Mas algumas coisas que ocorreram durante a comemoração do 11 de Setembro, na Praça da Bandeira, mereceram registro da vereadora oposicionista Zirleide Monteiro. Segundo ela, o folheto informativo da gestão municipal, referente à data, trazia propaganda explícita da administração e na contra-capa do folheto tem a assinatura da prefeita Madalena Brito. “Pela Constituição Federal acreditamos que isso seja proibido; por isso já encaminhamos o caso ao Ministério Público”, afirmou Zirleide. O folheto traz dez itens, com fotos, que falam dos avanços na Educação, Saúde, e ainda reformas de praças, fim do racionamento d’água, construção de creches, construção do Campus da UPE, atividades da Usina de Asfalto, entre outros.
Já a vereadora Célia Galindo argumentou não ver qualquer ilicitude. “No informativo não há sequer uma foto da prefeita, não há promoção pessoal, por outro lado, todos prefeitos antecessores também veiculavam mensagens similares em seus informativos”, afirmou Célia.
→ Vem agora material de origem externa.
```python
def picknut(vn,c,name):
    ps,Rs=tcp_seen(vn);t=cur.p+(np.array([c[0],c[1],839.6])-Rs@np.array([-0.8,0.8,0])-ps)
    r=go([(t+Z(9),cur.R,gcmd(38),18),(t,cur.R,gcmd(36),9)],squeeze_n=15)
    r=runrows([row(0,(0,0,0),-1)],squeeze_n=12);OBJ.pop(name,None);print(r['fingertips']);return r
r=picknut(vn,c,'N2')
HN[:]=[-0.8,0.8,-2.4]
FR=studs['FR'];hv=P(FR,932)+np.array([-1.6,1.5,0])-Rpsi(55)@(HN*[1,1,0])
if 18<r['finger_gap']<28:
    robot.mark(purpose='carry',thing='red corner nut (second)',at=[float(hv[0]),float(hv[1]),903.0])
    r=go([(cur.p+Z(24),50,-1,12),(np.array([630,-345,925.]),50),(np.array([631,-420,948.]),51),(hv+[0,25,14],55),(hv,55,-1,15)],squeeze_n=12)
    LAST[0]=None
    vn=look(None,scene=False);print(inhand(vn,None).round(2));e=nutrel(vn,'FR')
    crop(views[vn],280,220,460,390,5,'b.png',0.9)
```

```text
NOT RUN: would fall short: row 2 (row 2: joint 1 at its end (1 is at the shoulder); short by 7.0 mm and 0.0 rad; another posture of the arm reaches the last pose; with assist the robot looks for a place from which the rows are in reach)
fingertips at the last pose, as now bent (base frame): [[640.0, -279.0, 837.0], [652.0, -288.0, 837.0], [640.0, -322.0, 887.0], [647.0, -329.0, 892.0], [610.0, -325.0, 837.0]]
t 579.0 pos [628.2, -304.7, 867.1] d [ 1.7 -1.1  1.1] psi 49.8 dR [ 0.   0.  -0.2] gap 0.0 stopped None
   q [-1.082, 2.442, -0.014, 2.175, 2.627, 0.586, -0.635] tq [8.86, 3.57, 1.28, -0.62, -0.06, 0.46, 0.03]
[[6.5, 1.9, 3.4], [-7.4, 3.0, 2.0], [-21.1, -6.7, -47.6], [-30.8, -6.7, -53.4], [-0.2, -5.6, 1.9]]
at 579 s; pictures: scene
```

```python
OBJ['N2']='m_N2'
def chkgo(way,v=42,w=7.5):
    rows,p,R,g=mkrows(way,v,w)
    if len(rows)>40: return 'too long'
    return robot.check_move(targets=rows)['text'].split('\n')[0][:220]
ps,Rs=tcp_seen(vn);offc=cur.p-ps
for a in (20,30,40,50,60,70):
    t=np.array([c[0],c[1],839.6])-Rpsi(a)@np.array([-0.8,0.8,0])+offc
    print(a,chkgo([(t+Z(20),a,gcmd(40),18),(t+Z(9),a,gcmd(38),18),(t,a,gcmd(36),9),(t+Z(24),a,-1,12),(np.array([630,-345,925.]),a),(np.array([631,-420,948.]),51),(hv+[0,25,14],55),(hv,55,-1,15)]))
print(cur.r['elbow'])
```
Mas a presidente da Casa fez uma observação. “Acho que às vezes a prefeita tem sido muito mal assessorada, eu sendo ela tirava todos que, de uma forma ou de outra, atrapalham a gestão”, disse Célia.
A realidade mostra que é comum nos municípios brasileiros os gestores serem passíveis de incorrer na “promoção pessoal” ao vincular suas realizações em informativos municipais o que é plenamente vedado pela Constituição da República Federativa do Brasil. Diz a Carta Magna no seu artigo 37 parágrafos 1º, que: “A publicidade dos atos, programas, obras, serviços e campanhas dos órgãos públicos, deverá ter caráter educativo, informativo ou de orientação social, dela não podendo constar nomes, símbolos ou imagens que caracterizem promoção pessoal de autoridades ou servidores públicos”.
Nesse caso específico a que se refere Zirleide e no entender do site www.muriemoraes.blogspot.com.br cabe ao MPPE deliberar uma eventual sanção.